My horse was called Malibu, which was nice because I had more or less given up on riding a Malibu back when I turned out to not have any particular surfing skill. I even got to ride a Malibu through the Californian waves! Because she was not a very obedient Malibu, and liked water apparently.
I think I probably also don’t have any particular horse-riding skill, but since horses are self-stabilizing and social protocol does not call for standing on them, a small amount of skill goes a long way.
I spent a lot of the ride wondering exactly how long a way, because the horse-purveyors had not given me a lot of instruction, and what I had gathered from them seemed to be some combination of inaccurate and alarming. They said that the horses were quiet, well behaved, ‘walking horses’. Malibu only ran a bit, and only once took a nibble at the butt-cheeks of another horse—about the only one left that she hadn’t overtaken already—but I feel like running up behind a horse to bite it on the bottom is not low-risk behavior.
They also said that pulling the reins would stop the horse, whereas in fact it caused the horse to shake her head and continue running. In fairness, I’m not sure if they gave this advice to me, or if I just happened to overhear it. In unfairness, neglecting to tell a new rider how to control a horse probably doesn’t entirely make up for the the horse being out of control anyway.

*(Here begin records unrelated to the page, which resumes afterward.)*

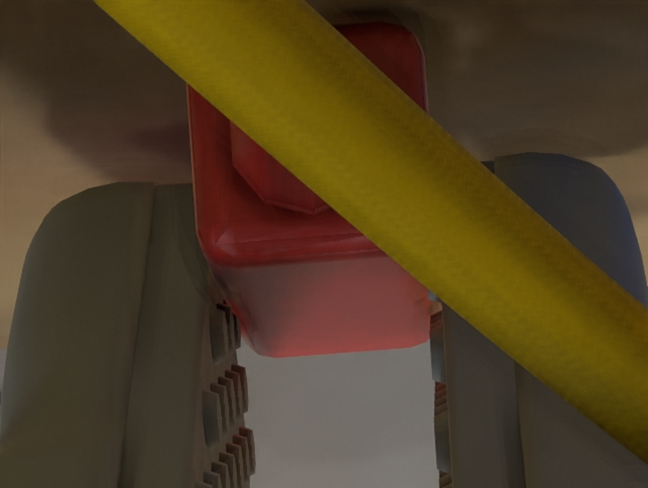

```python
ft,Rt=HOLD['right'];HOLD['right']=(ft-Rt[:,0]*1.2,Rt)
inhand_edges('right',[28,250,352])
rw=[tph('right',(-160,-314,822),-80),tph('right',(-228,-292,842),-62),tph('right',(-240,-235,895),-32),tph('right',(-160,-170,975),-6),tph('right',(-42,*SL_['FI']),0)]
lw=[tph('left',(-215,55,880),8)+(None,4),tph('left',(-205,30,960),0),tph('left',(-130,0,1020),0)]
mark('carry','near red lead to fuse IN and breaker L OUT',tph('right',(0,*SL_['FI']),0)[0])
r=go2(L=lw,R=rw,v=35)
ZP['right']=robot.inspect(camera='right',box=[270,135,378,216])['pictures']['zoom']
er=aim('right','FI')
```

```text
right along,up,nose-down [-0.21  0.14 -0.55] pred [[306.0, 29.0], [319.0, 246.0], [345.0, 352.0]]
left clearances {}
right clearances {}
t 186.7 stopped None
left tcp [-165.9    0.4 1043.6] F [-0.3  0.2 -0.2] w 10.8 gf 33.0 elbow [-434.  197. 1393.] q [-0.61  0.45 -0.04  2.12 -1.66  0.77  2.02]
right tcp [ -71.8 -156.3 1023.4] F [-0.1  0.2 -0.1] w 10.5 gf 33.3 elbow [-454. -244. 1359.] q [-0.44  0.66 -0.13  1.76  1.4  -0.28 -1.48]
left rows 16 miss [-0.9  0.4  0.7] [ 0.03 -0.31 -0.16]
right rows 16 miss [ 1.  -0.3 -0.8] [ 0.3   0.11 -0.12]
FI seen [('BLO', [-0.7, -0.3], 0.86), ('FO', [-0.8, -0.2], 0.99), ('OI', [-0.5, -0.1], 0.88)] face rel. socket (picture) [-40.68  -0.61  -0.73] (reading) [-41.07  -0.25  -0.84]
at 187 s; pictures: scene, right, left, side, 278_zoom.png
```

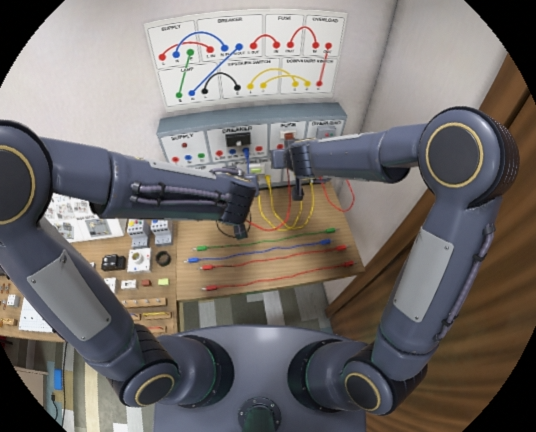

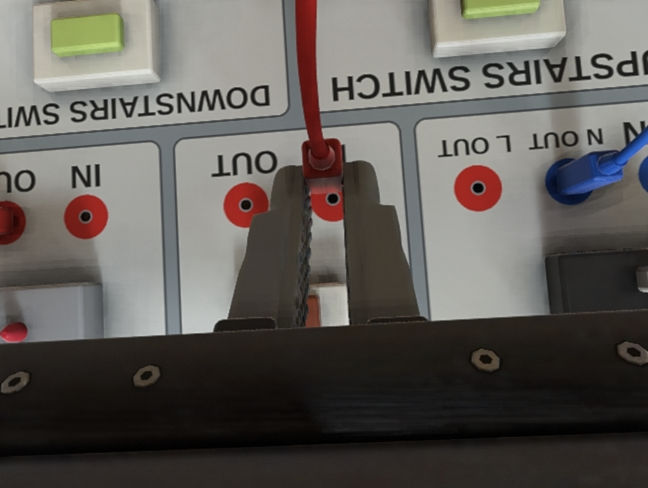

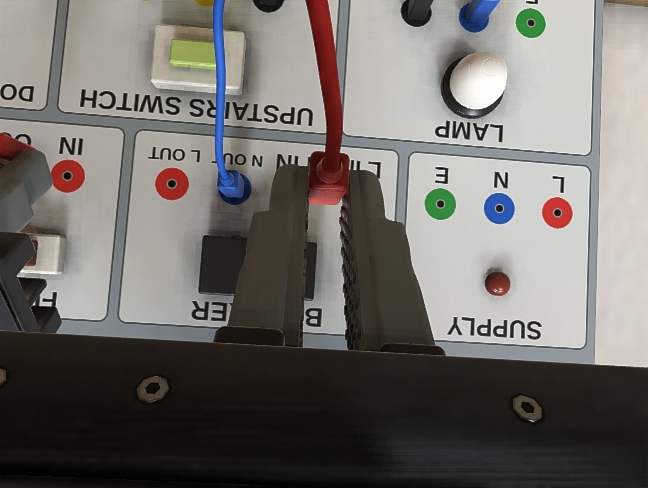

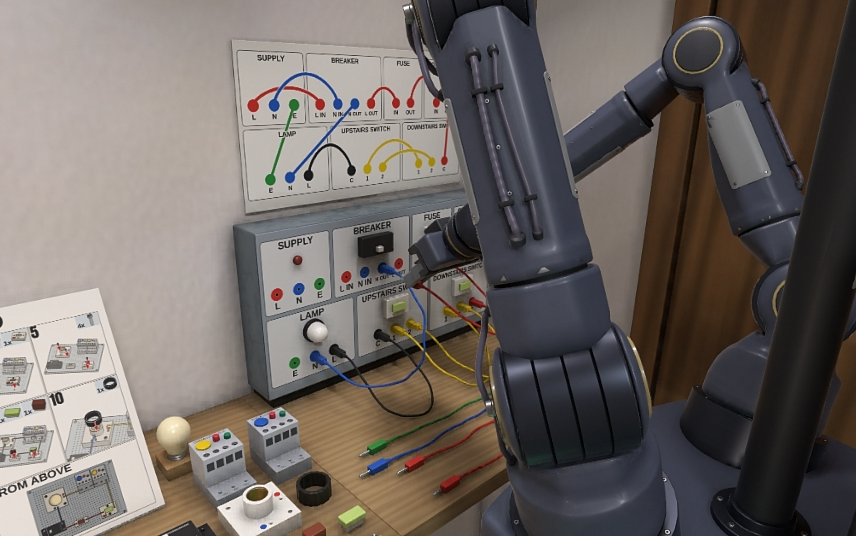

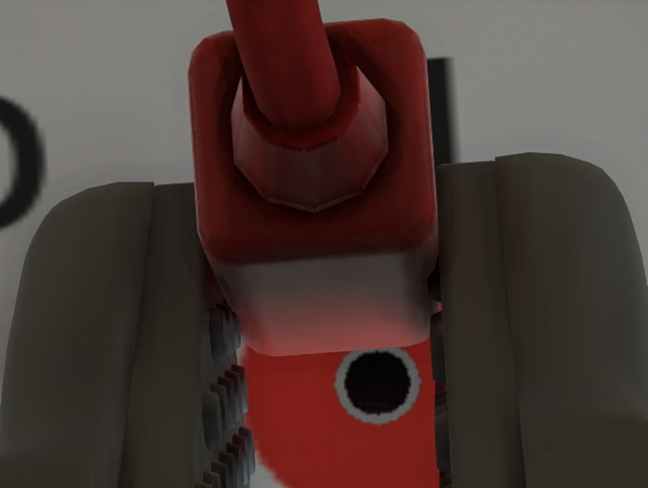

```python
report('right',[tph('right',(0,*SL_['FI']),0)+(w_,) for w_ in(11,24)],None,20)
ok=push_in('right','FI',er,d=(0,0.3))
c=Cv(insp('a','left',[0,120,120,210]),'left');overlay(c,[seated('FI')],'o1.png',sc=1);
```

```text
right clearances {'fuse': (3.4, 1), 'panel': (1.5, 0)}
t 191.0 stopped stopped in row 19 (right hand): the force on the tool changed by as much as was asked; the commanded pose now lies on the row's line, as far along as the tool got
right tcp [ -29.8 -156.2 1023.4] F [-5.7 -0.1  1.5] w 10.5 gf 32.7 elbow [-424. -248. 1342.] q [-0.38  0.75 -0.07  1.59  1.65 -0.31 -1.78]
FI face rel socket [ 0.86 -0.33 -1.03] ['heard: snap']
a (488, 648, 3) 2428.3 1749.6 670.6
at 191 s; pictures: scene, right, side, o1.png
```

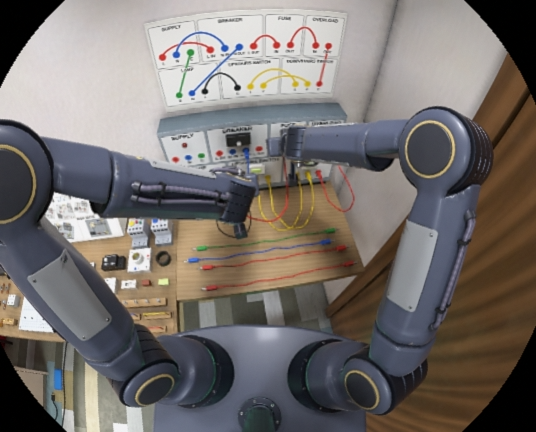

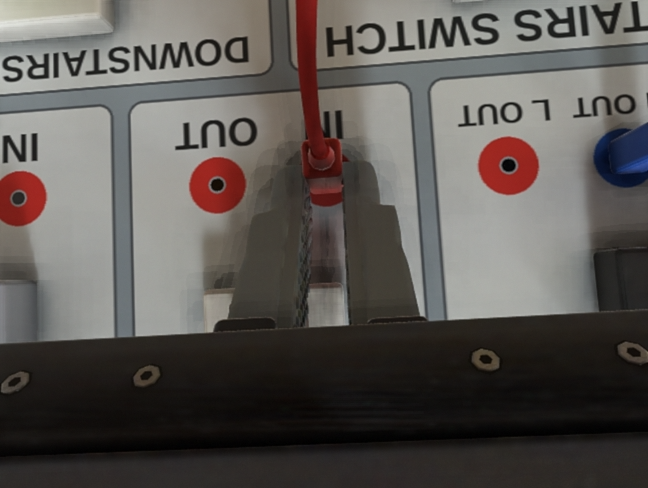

They also said that if I pushed my heels down in the stirrups and my bottom down in the saddle, then I would be fine and wouldn’t fall off. Since the antecedent here seemed to be precluded by Newton’s Third Law, I was left wondering what they meant to imply about my chances of being fine and not falling off in the more physically possible case where I failed to brace myself against the sky to press down on every contact-point with the horse.
I asked if I should maybe be wearing a helmet. An instructor said that they did have helmets, and then wandered off, apparently to not get one.
I asked S about twenty times whether this was safe. He pointed out that large numbers of seven-year-olds appeared to be doing it, and that it is a normal thing for Americans to do. But in the long wait before the staff remembered that they might have visitors…and then remembered what to do with them, and then did it…I observed a lot of both seven-year-olds and Americans. And was not so sure that consensus interest from either group should be that reassuring.
In spite of all this, by the time we got to the beach I had mostly relaxed. And it was a pretty good beach, replete with those tiny birds that glide across the sand together in nature shows, on a blur of needle legs.
Honestly I also liked seeing such an outlier of a business. And what better mitigation for feeling kind of old than to remember that in some ways I am less well equipped for life than most seven year olds!